On Feb 17, 2006, at 2:12 PM, G-List wrote:
Message-ID: <[EMAIL PROTECTED]>
Date: Fri, 17 Feb 2006 14:29:26 -0500 (EST)
Subject: [G] Setting up a new mini
From: "LN" <[EMAIL PROTECTED]>
I just acquired a new mini and want to start the baby from scratch.
I have always felt I should keep my system, applications, and
documents i=
n separate
partitions of my HD. Is this still the case with OS X? If so, how
much =
space should I
give it of my 40 G drive? How much memory should I assign of my 1G?
Congratulations. I assume you've been with Macintosh for some years
using OS 9, and maybe 8, 7.
Keeping separate partitions like you mention is old OS-think. Many of
the old reasons for partitioning your hard drive no longer apply with
OS X, especially beginning with 10.2. In my QuickSilver G4/733, about
4 1/2 years old now, I have two 40GB hard drives, one essentially to
back up the other. With OS 9.2, I had about eight or nine partitions
between the two drives. Now, I have four and could do well with three
now that I no longer need a separate OS 9 partition to fall back to if
something went wrong with my transition to OS X 10.3 Panther.

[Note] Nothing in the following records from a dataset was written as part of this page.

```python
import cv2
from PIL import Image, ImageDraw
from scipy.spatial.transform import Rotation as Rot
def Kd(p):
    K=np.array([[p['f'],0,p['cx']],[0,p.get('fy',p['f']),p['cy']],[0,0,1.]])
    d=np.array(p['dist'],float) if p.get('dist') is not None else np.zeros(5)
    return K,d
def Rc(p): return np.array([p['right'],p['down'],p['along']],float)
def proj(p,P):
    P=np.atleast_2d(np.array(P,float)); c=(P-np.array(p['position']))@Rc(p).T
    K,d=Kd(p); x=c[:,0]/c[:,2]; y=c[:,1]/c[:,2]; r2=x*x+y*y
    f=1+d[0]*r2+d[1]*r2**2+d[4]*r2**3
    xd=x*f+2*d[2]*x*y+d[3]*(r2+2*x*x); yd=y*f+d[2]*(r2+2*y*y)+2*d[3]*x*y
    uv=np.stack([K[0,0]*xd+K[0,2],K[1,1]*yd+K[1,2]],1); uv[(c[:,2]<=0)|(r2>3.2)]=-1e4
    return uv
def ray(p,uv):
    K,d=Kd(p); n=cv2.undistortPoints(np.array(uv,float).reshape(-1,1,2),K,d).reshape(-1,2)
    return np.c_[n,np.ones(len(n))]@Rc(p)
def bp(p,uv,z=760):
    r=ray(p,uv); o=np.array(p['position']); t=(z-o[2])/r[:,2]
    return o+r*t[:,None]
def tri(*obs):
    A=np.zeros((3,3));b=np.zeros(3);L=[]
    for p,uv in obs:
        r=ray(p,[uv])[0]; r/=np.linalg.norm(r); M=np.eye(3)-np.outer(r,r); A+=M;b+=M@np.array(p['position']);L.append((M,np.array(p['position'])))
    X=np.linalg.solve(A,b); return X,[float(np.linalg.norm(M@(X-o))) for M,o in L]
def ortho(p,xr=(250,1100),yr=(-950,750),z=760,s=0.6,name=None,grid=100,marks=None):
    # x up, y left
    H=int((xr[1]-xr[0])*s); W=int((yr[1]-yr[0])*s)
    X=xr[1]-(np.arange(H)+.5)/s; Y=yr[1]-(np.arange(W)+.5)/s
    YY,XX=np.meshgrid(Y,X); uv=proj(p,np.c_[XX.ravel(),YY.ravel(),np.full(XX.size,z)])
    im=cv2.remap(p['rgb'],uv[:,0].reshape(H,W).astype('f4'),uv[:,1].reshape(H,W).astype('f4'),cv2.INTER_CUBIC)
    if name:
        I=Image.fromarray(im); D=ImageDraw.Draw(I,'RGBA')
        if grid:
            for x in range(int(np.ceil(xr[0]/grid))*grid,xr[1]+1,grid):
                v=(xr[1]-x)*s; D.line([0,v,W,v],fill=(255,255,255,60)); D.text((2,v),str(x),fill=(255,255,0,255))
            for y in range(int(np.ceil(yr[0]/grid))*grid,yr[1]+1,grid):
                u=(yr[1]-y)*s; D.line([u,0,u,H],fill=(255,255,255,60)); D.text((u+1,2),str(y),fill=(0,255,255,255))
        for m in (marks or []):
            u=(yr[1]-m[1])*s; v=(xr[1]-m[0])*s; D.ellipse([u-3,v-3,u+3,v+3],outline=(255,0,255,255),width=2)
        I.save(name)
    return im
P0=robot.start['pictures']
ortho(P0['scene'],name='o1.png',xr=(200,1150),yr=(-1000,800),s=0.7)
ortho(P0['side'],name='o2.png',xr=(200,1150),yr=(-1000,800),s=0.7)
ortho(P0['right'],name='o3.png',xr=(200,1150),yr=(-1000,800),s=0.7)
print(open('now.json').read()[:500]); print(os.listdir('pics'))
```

One drive, not subdivided, now handles all our routine activity. It
has the OS X, the old OS 9.2.2, all OS X and 9 applications, and all
data. The other hard drive has three partitions. One retains all the
OS 9 stuff from the day I copied it all to the OS X drive and which I
do not need anymore. And it is the backup space for my OS X Home
files. A second partition is for an extra copy of OS X for test or
troubleshooting purposes, and I've done very little of that. The third
partition is a small "scratch" space for Photoshop Elements which runs
on the OS X drive.
Before I transitioned to OS X, I thought I would replicate my old
partitioning scheme, but the experts in these lists convinced me that
would be overkill. It is best to keep the system and applications in
one partition, letting OS X manage things. It is also usually best to
keep your data in the same partition where OS X does very nicely in
keeping your files under control and defragmented. Exceptions arise
with some folks who have large photo and music holdings on separate
hard drives.
One old reason for keeping documents and data on a separate partition
was to make it easy to backup those files. With OS X, just copy the
Home folder, or use some utility to manage that.
Good luck,
Al Poulin
Anger, hate, and revenge are for the devil, forgiveness is for God,
proactive self-defense is for the rest of us.